Another early morning departure from Tucson on January 17 for a 6-hour drive to Twentynine Palms California - so-named because there were 29 Washingtonia Palm trees growing in an oasis when the place was first surveyed in 1855. The town is home to the north entrance of the Joshua Tree National Park. We arrived just in time to head into the park for a peek at the rugged desert landscape at sunset before settling in for the night.
Friday, January 15, was the final day of our three-month stay in Austin TX. It was a day filled with packing the car and unloading what wouldn't fit at Goodwill. On our last evening with the Watsons we celebrated by introducing the boys to "Sundees" - ice-cream sundaes adapted with plant-based ice "cream", chocolate sauce, fresh berries, whipped "cream" made from coconut, and "magic sprinkles". "More whipped cream please?" kept the sundaes going for quite a while. After long tearful hugs, we walked back to our AirBnB and were in bed early enough that we were on the road by 4:00 AM. The downtown Austin lights slipped away and we were well past the Texas hill country as the sun rose behind us, Soon, dry brown scrub brush and cactus dotted the landscape and mesas rose up in the distance. Four hours in, we spotted small oil rigs bobbing in the fields and beyond them acres of mesa-top wind turbines spinning in the breeze. After more than nine hours on the road we finally reached Las Cruces, New Mexico, in the late afternoon.

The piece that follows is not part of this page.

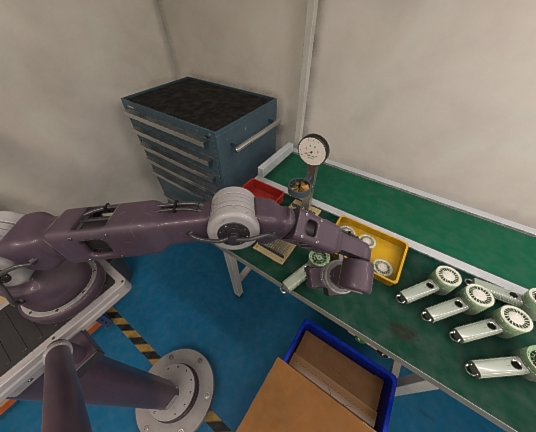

During our three-month stay in Austin Texas we broke bread very often with Caroline, T, Wyatt, and Ellis. At least once a week we prepared an all-vegan dinner and brought it over piping hot to share with them, giving the two work-from-home parents a break they appreciated. Richard became a master of vegan cuisine, concocting new ways to use non-meat, non-dairy ingredients to make a vegetarian paella, black bean enchiladas, cactus paddle tostadas, and everyone's favorite, roasted eggplant and portobello mushroom farfalle pasta bake. Every so often Richard baked up a batch of toasted oatmeal coconut currant cookies that T and Caroline prized for their afternoon coffee breaks.
On October 5, 2020, we left New Mexico and drove across the vast and desolate west Texas landscape, dotted with bobbing oil wells. We stopped to spend the night in Sonora because there's just too much Texas to drive in one day. The second day's drive was in stark contrast - stone walls and small trees lined the road with rolling hills in the distance, and lush verdant fields, an ostrich farm, and vineyards and peach orchards in the foreground. We'd entered the Texas "Hill Country" - the geographic border between the American Southwest and Southeast. About an hour and a half before we would reach our target destination of Austin we passed through a charming oasis of a town - Fredericksburg. We just had to stop and check this place out.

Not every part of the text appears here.